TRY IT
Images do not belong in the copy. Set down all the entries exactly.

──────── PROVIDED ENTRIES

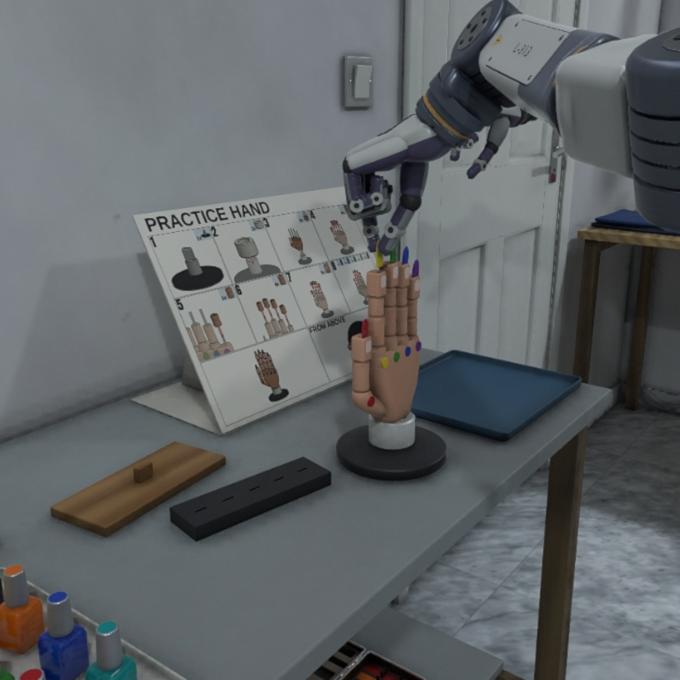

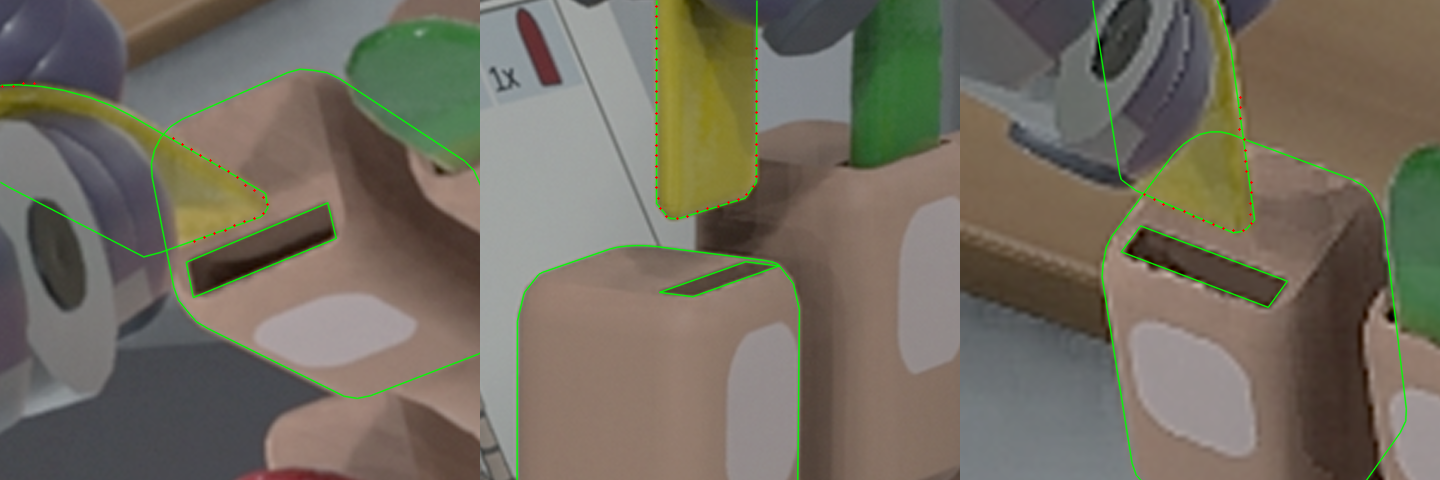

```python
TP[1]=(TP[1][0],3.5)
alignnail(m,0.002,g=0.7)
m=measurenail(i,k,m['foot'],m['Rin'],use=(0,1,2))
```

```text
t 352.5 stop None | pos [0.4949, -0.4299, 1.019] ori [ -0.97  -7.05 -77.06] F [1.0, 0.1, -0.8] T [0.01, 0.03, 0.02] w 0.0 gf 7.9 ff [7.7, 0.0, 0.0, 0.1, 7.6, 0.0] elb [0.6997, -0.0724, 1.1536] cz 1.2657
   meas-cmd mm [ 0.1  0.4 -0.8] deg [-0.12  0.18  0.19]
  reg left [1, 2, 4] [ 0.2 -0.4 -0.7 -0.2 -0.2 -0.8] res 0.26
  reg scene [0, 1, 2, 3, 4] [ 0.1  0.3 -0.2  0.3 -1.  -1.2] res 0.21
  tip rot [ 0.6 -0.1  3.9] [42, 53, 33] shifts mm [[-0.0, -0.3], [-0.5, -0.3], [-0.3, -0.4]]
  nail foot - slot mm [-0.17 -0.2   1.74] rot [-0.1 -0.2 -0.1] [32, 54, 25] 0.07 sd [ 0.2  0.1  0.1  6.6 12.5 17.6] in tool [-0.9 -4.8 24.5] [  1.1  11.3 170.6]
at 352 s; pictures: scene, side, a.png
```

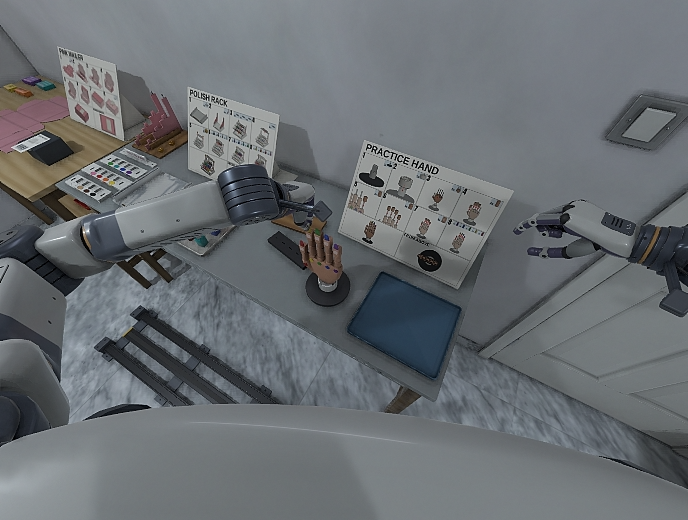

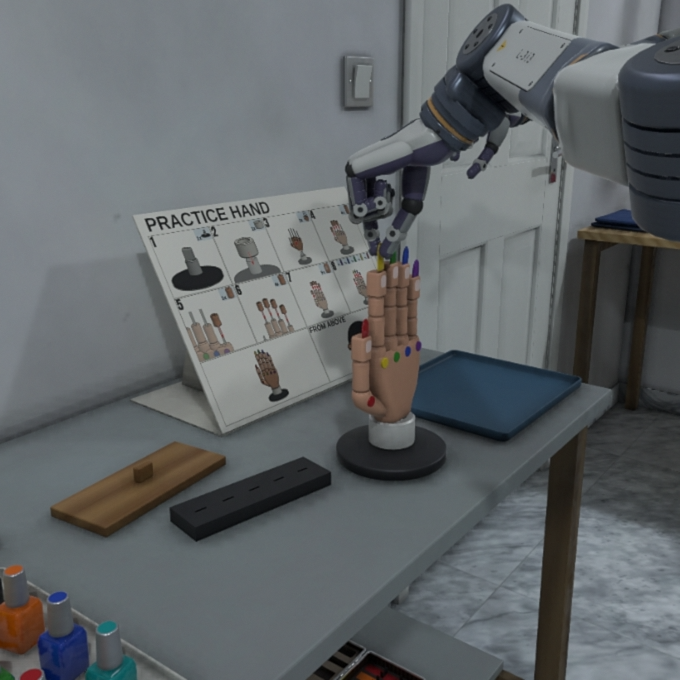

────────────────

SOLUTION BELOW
```python
TP[1]=(TP[1][0],3.5)
alignnail(m,0.002,g=0.7)
m=measurenail(i,k,m['foot'],m['Rin'],use=(0,1,2))
```

```text
t 352.5 stop None | pos [0.4949, -0.4299, 1.019] ori [ -0.97  -7.05 -77.06] F [1.0, 0.1, -0.8] T [0.01, 0.03, 0.02] w 0.0 gf 7.9 ff [7.7, 0.0, 0.0, 0.1, 7.6, 0.0] elb [0.6997, -0.0724, 1.1536] cz 1.2657
   meas-cmd mm [ 0.1  0.4 -0.8] deg [-0.12  0.18  0.19]
  reg left [1, 2, 4] [ 0.2 -0.4 -0.7 -0.2 -0.2 -0.8] res 0.26
  reg scene [0, 1, 2, 3, 4] [ 0.1  0.3 -0.2  0.3 -1.  -1.2] res 0.21
  tip rot [ 0.6 -0.1  3.9] [42, 53, 33] shifts mm [[-0.0, -0.3], [-0.5, -0.3], [-0.3, -0.4]]
  nail foot - slot mm [-0.17 -0.2   1.74] rot [-0.1 -0.2 -0.1] [32, 54, 25] 0.07 sd [ 0.2  0.1  0.1  6.6 12.5 17.6] in tool [-0.9 -4.8 24.5] [  1.1  11.3 170.6]
at 352 s; pictures: scene, side, a.png
```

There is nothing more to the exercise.